If there ever was a tipping point for an industry, headed down, surely the airline industry has reached that unfortunate metaphor. They’re fucked and their passengers with them.
On NPR this morning, I heard an old lady in a wheelchair forced to come to the airport to change her canceled American tickets — she wasn’t allowed to do it online or on the phone, not even after she said she was disabled and her daughter had seven children and a newborn and couldn’t take her to the O’Hare’s hell.
She is Customer Omega, the last screwed consumer.
You simply can’t treat people this way and survive. We all hate the airlines. We hate the experience on the plane and in the airport. We should fear for our safety, given American’s shoddy (and, one wonders, fraudulent) maintenance work. (As the Times said this morning, at least the FAA is doing its job.) The airlines never see themselves as our advocates, friends, servers; no, they are our prison wardens and enemies as they fight down legislation that mandates they should give us the crudest amenities a prisoner would get: clean water, air, and a toilet. The economics of the industry as it is being run today are unsustainable. And apart from the all-business-class airlines I try to fly every time I can (Eos, Silverjet, and there are more coming), there is not one visible bit of innovation — not one attempt to get out of this mess — visible in the industry.

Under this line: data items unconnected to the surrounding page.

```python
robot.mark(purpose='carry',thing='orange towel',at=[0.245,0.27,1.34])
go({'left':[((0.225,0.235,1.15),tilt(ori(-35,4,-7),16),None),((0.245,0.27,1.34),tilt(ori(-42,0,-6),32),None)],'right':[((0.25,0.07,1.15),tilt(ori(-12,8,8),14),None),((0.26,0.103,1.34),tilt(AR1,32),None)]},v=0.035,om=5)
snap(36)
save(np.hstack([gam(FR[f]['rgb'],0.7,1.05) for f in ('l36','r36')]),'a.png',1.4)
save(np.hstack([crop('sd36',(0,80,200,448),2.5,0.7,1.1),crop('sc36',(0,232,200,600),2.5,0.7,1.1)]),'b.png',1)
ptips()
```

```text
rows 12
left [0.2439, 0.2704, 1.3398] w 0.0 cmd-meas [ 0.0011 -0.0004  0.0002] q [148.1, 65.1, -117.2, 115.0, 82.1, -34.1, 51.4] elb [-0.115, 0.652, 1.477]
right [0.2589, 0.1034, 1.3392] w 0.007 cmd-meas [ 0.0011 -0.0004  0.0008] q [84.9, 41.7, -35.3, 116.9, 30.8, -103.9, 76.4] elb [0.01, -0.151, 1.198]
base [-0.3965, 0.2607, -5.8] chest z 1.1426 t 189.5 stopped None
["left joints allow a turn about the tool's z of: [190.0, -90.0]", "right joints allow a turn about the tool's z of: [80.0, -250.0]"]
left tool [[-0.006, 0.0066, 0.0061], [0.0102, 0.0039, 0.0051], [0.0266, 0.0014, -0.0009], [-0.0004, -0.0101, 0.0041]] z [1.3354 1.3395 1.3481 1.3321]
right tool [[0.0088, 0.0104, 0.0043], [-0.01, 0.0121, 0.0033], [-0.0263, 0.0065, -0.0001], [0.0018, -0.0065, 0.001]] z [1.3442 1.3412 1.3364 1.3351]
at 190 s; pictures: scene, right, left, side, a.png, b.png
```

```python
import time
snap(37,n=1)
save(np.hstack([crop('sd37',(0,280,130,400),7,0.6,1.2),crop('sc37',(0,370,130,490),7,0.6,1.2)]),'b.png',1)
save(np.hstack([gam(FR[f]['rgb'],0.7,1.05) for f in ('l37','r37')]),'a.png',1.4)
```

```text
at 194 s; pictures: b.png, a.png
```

Here are a few of my earlier posts thinking about a different future for the airlines. See also Chris Anderson on a new, free business model. What would you do to bring this industry back from the cliff? I think the essence of their future is there: They have to explore new value by having a decent relationship with us, using that new value to improve the experience so they can have a decent relationship. Screwing your customers is the least sustainable business model.